ABS countdown | Law firms must embrace corporate governance
By Ian Muirhead
The requirement for compliance officers is an important step for a sector on the road to a more corporate ethos, says Ian Muirhead
The recent report from the SRA that 160 law firms are in serious financial difficulties, and that around 20 per cent of these are in the top 200, leaves no doubt that the profession is experiencing unprecedentedly challenging times. Among the reasons cited are the lingering effects of the recession, the referral fee ban, cuts to legal aid funding and civil justice reforms. However, the SRA's overriding concern is "poor financial practice across the piece".

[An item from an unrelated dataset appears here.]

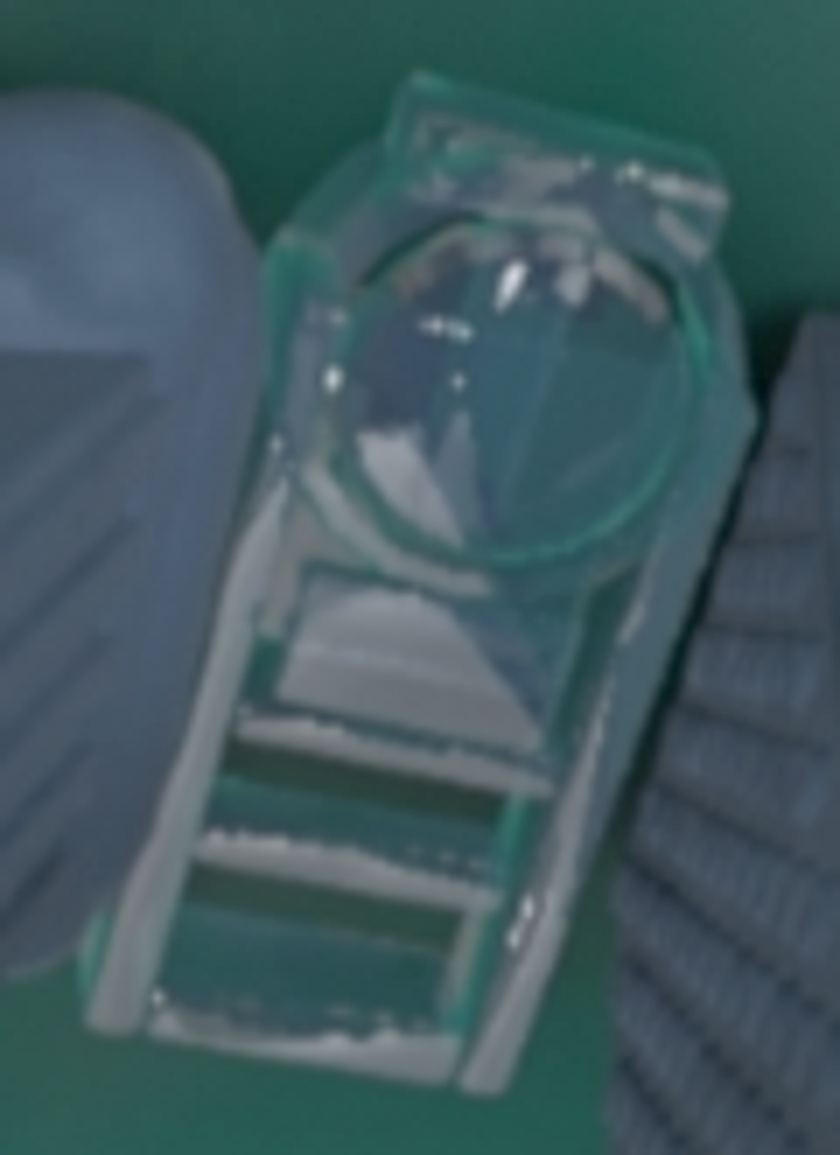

At a time like this, firms have little time for changes in regulation, and an astonishingly large number have failed to meet the deadline for appointing compliance officers. The irony is that many seem not to realise that the demands of outcomes-focused regulation are exactly what they need if they are to get their houses in order, because it is based on the requirement for the management systems and controls which many firms lack, and of which financial controls form an integral part. A Law Society report flagged up the issue as far back as 2009, commenting in relation to ABS that "perhaps the main requirement for all of these (structural) options will be good and well developed management and skills only found in a minority of firms at present".
Compliant environment
The new SRA Principle 8 requires that firms should be run in accordance with sound financial and risk management principles. And Chapter 7 of the Code of Conduct requires a clear and effective governance structure and reporting lines, accompanied by systems and controls, as the basis for the creation of a "compliant environment".
However, it is clear that some solicitors still regard these concepts as alien. Legal Services Board CEO Chris Kenny recalled a conversation between Sir David Clementi and a solicitor who protested that he was a professional, not a businessman. Sir David's response was: "If you don't think you're running a business, pretty soon you won't be."

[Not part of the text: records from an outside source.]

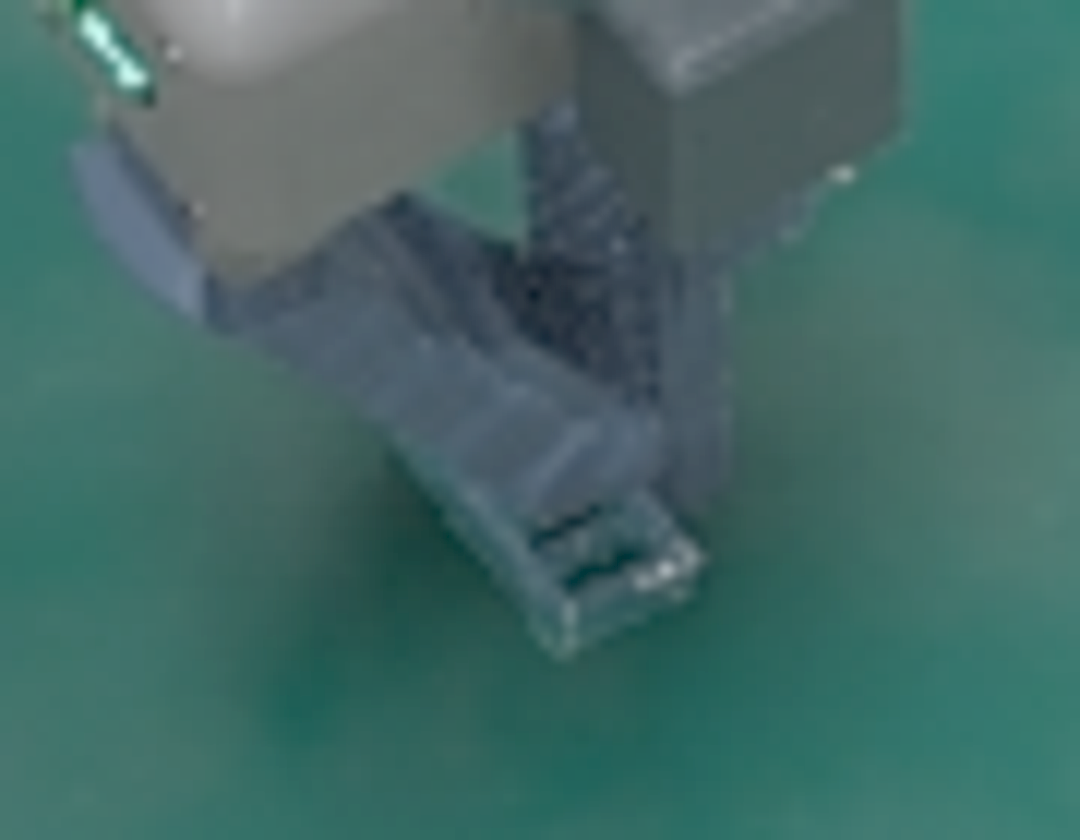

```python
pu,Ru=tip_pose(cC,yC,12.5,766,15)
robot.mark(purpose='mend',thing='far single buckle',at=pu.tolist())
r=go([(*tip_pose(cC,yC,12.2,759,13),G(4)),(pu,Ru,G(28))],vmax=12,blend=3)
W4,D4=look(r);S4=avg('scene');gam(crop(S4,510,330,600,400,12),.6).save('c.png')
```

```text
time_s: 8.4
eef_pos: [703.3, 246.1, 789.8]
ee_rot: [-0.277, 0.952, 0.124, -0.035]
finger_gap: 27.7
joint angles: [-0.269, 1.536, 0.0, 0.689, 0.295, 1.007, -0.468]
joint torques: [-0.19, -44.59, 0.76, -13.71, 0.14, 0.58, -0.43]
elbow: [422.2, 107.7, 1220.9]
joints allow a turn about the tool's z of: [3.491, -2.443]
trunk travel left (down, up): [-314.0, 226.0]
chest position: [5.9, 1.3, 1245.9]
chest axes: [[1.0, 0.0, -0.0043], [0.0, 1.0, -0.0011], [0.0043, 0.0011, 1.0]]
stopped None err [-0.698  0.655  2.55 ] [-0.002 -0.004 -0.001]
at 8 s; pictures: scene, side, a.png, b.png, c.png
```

The requirement for compliance officers is an important step on the road to a corporate ethos, and the SRA has been at pains to emphasise that COLPs and COFAs will not be treated as fall guys. It explained in the introduction to Chapter 7 of the code that "overarching responsibility for the management of the business in the broadest sense rests with the managers". Firms should therefore as a first step define their organisational structure and the attendant individual responsibilities, and promulgate these to all members of staff. This should assist managing partners and CEOs to demand adherence to agreed policies and standards and put an end to the currently all too common cry "I couldn't possibly tell my partners what to do!".

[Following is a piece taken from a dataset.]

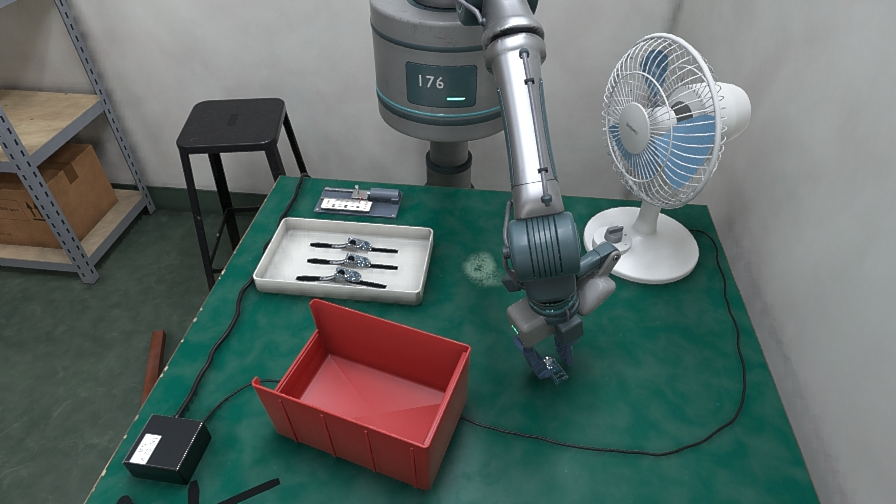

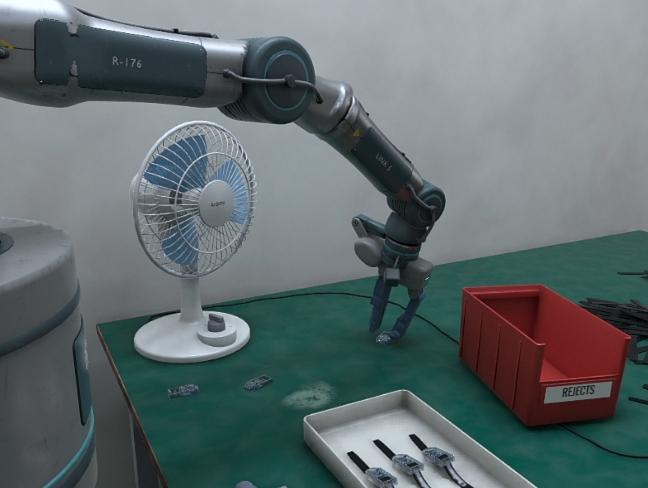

Management's first role should be to create a business plan which takes account of the issues recorded in the Risk Register which a COLP and COFA are likely to have been given joint responsibility for maintaining. This might suitably grade risks by reference to likelihood and impact. It would also include reference not only to the SRA's standard indicators of whether drawings exceed profits or borrowings exceed net assets, but also considerations such as competition, property costs, the availability of funding and the sustainability of current business lines.
Team spirit
A major objective of management should be to develop a team spirit and to overcome the tendency on the part of some partners to guard their own clientele jealously as their personal property. The issue goes beyond the sharing of clients and extends to the need for consistent recording and up-dating of client information in a usable form on a firm-wide basis. Unfortunately, solicitors' IT systems invariably focus on case management rather than data management, and this means that law firms are poorly placed to take advantage of what is undoubtedly one of their most important assets, namely their client base. As has been repeatedly pointed out in various quarters of the sector, solicitors would benefit from taking a leaf out of the book of financial services firms, which have become adept at analysing client data and segmenting clients for marketing purposes by reference to criteria such as age, wealth, location or need, and thereby providing the basis of maintaining on-going client contact. With clients' approval this information can be shared with referring solicitors.
Management structure and business plan should be complemented by a compliance manual or plan incorporating firm-wide policies, some of which may be sourced from Lexcel, supported by file checks and audit trails. The more progressive firms are rising to the challenge and capitalising on the opportunities, but too many firms are resistant to change, some dominated by old-school practitioners anticipating their retirement, apparently unconcerned that "après moi, le deluge". They are likely to be among the casualties. The days when it made sense for solicitors ultimately to become owners, managers and practitioners in their practices are numbered.